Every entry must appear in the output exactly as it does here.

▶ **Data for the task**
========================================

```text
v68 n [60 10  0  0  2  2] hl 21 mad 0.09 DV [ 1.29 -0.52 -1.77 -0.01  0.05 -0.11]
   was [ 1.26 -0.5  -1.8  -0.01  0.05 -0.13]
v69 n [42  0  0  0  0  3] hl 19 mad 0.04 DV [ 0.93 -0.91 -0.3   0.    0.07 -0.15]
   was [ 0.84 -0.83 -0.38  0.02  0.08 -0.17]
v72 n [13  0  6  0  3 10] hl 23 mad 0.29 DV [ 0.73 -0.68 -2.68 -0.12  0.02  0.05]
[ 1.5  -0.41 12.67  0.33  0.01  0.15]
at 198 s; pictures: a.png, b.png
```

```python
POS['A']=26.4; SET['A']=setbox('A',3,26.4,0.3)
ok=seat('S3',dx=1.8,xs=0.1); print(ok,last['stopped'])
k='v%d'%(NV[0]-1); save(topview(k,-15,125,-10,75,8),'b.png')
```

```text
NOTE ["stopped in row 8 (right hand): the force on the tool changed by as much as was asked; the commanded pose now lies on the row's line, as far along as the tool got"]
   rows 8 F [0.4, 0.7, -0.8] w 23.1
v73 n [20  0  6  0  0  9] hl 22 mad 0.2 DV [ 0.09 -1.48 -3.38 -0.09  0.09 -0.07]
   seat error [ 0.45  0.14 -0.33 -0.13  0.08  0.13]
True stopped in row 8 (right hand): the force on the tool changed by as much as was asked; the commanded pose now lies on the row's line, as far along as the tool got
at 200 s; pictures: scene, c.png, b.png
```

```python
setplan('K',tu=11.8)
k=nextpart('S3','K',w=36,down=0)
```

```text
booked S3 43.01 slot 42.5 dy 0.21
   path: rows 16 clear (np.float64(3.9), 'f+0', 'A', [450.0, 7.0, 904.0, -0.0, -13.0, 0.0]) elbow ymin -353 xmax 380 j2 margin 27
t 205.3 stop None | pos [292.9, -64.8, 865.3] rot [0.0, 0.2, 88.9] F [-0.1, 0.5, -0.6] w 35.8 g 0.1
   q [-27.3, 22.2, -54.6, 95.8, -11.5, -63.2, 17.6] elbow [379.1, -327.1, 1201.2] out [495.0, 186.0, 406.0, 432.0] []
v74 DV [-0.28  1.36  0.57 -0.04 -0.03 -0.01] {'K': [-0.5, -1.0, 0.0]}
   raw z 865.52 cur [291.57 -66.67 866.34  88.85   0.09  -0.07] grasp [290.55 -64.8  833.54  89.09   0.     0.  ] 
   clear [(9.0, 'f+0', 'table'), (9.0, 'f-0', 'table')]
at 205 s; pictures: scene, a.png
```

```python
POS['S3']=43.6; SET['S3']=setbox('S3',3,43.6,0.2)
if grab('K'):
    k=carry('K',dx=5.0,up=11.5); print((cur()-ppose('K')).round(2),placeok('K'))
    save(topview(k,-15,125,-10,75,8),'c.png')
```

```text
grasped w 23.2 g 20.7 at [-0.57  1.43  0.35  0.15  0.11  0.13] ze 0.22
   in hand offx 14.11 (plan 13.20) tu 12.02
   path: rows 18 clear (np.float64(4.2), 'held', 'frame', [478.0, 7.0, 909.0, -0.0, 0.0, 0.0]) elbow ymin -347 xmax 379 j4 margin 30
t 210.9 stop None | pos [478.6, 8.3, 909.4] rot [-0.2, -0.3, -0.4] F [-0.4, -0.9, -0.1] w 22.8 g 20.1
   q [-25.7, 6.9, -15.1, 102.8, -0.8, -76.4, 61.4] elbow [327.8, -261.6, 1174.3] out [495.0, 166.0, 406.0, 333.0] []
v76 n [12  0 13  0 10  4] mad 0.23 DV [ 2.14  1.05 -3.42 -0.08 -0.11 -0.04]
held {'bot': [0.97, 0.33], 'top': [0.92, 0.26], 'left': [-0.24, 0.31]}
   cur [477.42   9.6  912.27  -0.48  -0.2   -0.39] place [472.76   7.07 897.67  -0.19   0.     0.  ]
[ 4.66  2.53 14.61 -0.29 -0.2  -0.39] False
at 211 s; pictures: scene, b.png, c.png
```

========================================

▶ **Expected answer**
```text
v68 n [60 10  0  0  2  2] hl 21 mad 0.09 DV [ 1.29 -0.52 -1.77 -0.01  0.05 -0.11]
   was [ 1.26 -0.5  -1.8  -0.01  0.05 -0.13]
v69 n [42  0  0  0  0  3] hl 19 mad 0.04 DV [ 0.93 -0.91 -0.3   0.    0.07 -0.15]
   was [ 0.84 -0.83 -0.38  0.02  0.08 -0.17]
v72 n [13  0  6  0  3 10] hl 23 mad 0.29 DV [ 0.73 -0.68 -2.68 -0.12  0.02  0.05]
[ 1.5  -0.41 12.67  0.33  0.01  0.15]
at 198 s; pictures: a.png, b.png
```

```python
POS['A']=26.4; SET['A']=setbox('A',3,26.4,0.3)
ok=seat('S3',dx=1.8,xs=0.1); print(ok,last['stopped'])
k='v%d'%(NV[0]-1); save(topview(k,-15,125,-10,75,8),'b.png')
```

```text
NOTE ["stopped in row 8 (right hand): the force on the tool changed by as much as was asked; the commanded pose now lies on the row's line, as far along as the tool got"]
   rows 8 F [0.4, 0.7, -0.8] w 23.1
v73 n [20  0  6  0  0  9] hl 22 mad 0.2 DV [ 0.09 -1.48 -3.38 -0.09  0.09 -0.07]
   seat error [ 0.45  0.14 -0.33 -0.13  0.08  0.13]
True stopped in row 8 (right hand): the force on the tool changed by as much as was asked; the commanded pose now lies on the row's line, as far along as the tool got
at 200 s; pictures: scene, c.png, b.png
```

```python
setplan('K',tu=11.8)
k=nextpart('S3','K',w=36,down=0)
```

```text
booked S3 43.01 slot 42.5 dy 0.21
   path: rows 16 clear (np.float64(3.9), 'f+0', 'A', [450.0, 7.0, 904.0, -0.0, -13.0, 0.0]) elbow ymin -353 xmax 380 j2 margin 27
t 205.3 stop None | pos [292.9, -64.8, 865.3] rot [0.0, 0.2, 88.9] F [-0.1, 0.5, -0.6] w 35.8 g 0.1
   q [-27.3, 22.2, -54.6, 95.8, -11.5, -63.2, 17.6] elbow [379.1, -327.1, 1201.2] out [495.0, 186.0, 406.0, 432.0] []
v74 DV [-0.28  1.36  0.57 -0.04 -0.03 -0.01] {'K': [-0.5, -1.0, 0.0]}
   raw z 865.52 cur [291.57 -66.67 866.34  88.85   0.09  -0.07] grasp [290.55 -64.8  833.54  89.09   0.     0.  ] 
   clear [(9.0, 'f+0', 'table'), (9.0, 'f-0', 'table')]
at 205 s; pictures: scene, a.png
```

```python
POS['S3']=43.6; SET['S3']=setbox('S3',3,43.6,0.2)
if grab('K'):
    k=carry('K',dx=5.0,up=11.5); print((cur()-ppose('K')).round(2),placeok('K'))
    save(topview(k,-15,125,-10,75,8),'c.png')
```

```text
grasped w 23.2 g 20.7 at [-0.57  1.43  0.35  0.15  0.11  0.13] ze 0.22
   in hand offx 14.11 (plan 13.20) tu 12.02
   path: rows 18 clear (np.float64(4.2), 'held', 'frame', [478.0, 7.0, 909.0, -0.0, 0.0, 0.0]) elbow ymin -347 xmax 379 j4 margin 30
t 210.9 stop None | pos [478.6, 8.3, 909.4] rot [-0.2, -0.3, -0.4] F [-0.4, -0.9, -0.1] w 22.8 g 20.1
   q [-25.7, 6.9, -15.1, 102.8, -0.8, -76.4, 61.4] elbow [327.8, -261.6, 1174.3] out [495.0, 166.0, 406.0, 333.0] []
v76 n [12  0 13  0 10  4] mad 0.23 DV [ 2.14  1.05 -3.42 -0.08 -0.11 -0.04]
held {'bot': [0.97, 0.33], 'top': [0.92, 0.26], 'left': [-0.24, 0.31]}
   cur [477.42   9.6  912.27  -0.48  -0.2   -0.39] place [472.76   7.07 897.67  -0.19   0.     0.  ]
[ 4.66  2.53 14.61 -0.29 -0.2  -0.39] False
at 211 s; pictures: scene, b.png, c.png
```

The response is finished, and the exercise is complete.